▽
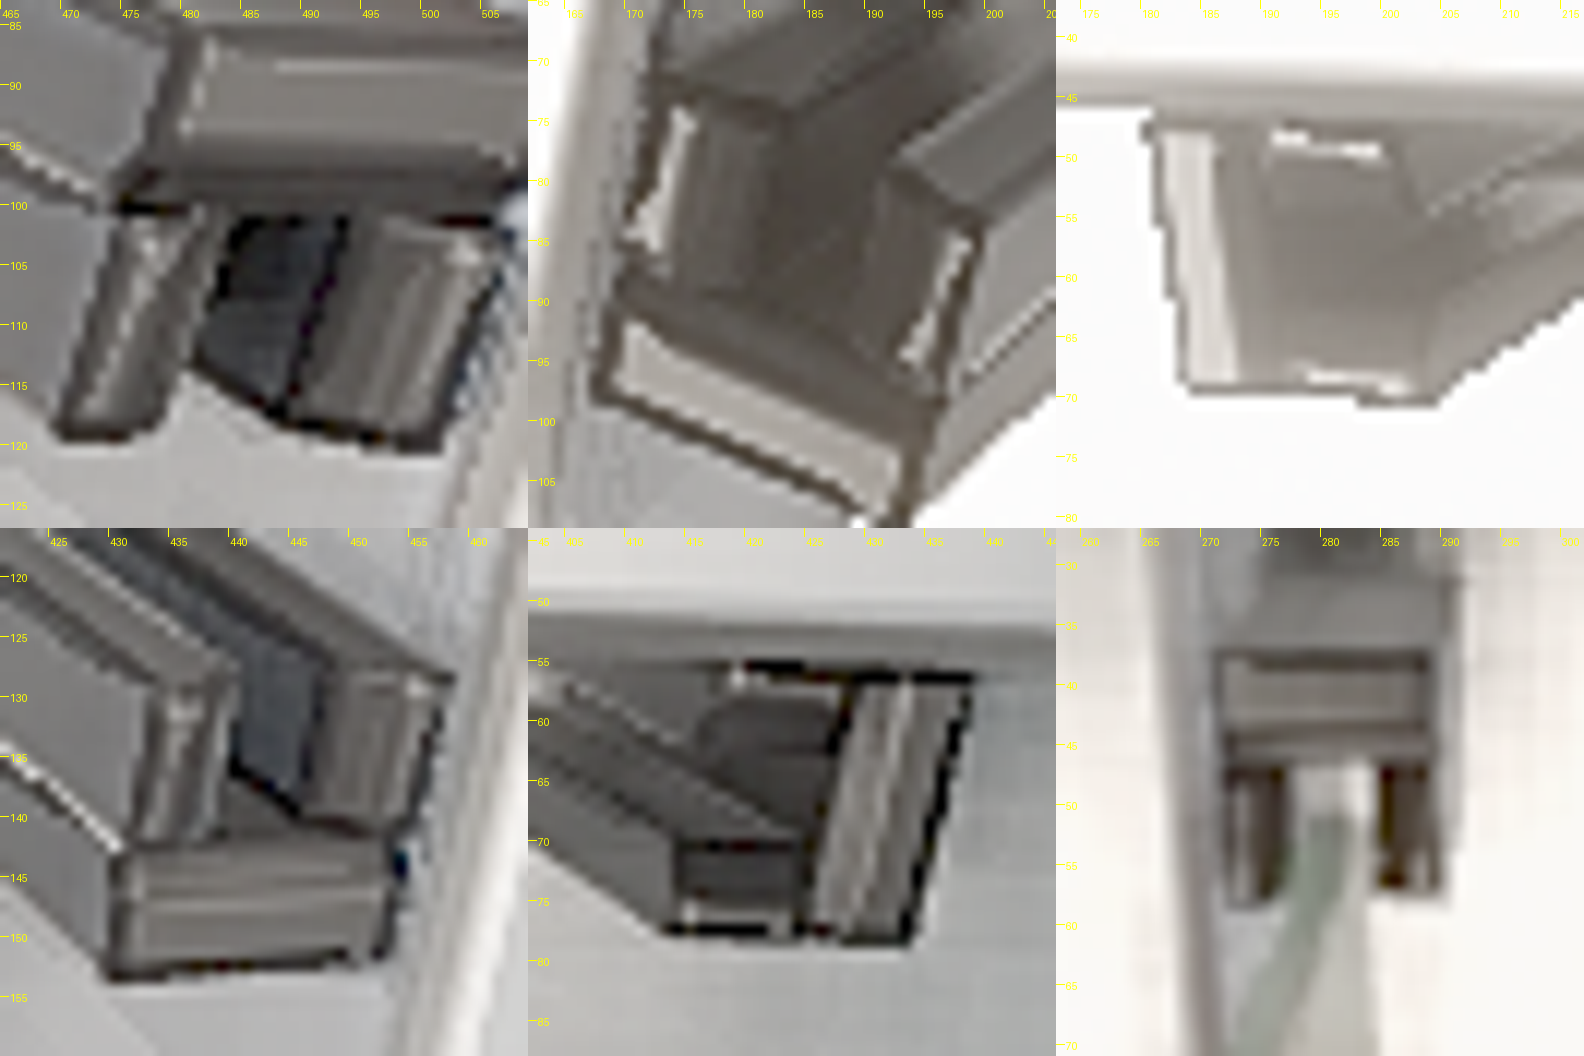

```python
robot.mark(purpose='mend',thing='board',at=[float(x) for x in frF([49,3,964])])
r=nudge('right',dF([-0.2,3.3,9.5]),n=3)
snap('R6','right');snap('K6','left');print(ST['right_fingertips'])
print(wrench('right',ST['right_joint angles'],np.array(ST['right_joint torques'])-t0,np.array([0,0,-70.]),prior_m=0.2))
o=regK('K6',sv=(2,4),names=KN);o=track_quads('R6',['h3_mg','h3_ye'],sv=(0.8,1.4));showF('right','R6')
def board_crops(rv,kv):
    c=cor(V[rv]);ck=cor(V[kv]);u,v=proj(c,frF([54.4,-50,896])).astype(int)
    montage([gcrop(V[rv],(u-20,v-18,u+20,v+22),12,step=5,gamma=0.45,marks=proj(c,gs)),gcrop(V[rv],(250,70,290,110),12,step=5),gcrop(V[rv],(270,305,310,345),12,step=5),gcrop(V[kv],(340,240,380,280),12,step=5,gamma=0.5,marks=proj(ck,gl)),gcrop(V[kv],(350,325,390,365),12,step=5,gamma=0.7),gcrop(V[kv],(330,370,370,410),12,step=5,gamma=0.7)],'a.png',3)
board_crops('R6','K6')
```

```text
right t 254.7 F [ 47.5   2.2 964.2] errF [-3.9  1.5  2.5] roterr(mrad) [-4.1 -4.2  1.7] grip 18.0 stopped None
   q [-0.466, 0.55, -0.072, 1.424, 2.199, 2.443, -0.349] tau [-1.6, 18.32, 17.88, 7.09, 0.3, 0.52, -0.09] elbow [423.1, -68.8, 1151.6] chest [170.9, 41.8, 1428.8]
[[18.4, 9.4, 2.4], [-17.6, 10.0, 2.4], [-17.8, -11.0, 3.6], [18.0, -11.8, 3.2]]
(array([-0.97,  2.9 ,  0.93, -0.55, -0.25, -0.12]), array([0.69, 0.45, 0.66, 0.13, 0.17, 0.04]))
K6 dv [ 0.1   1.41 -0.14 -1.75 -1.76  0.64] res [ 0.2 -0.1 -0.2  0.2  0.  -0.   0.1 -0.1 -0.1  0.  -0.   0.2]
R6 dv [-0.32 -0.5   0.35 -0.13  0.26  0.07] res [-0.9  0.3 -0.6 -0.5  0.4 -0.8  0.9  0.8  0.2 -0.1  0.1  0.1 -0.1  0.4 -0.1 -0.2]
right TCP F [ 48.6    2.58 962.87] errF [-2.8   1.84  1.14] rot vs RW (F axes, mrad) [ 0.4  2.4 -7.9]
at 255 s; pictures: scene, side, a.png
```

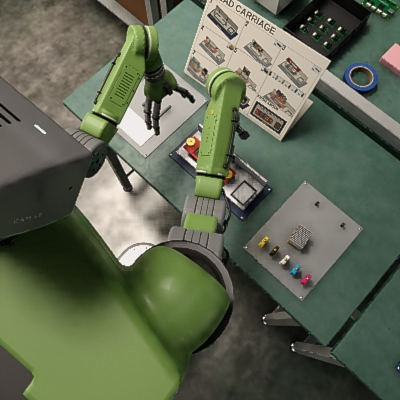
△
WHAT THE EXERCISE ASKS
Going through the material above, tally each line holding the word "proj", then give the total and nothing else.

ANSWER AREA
2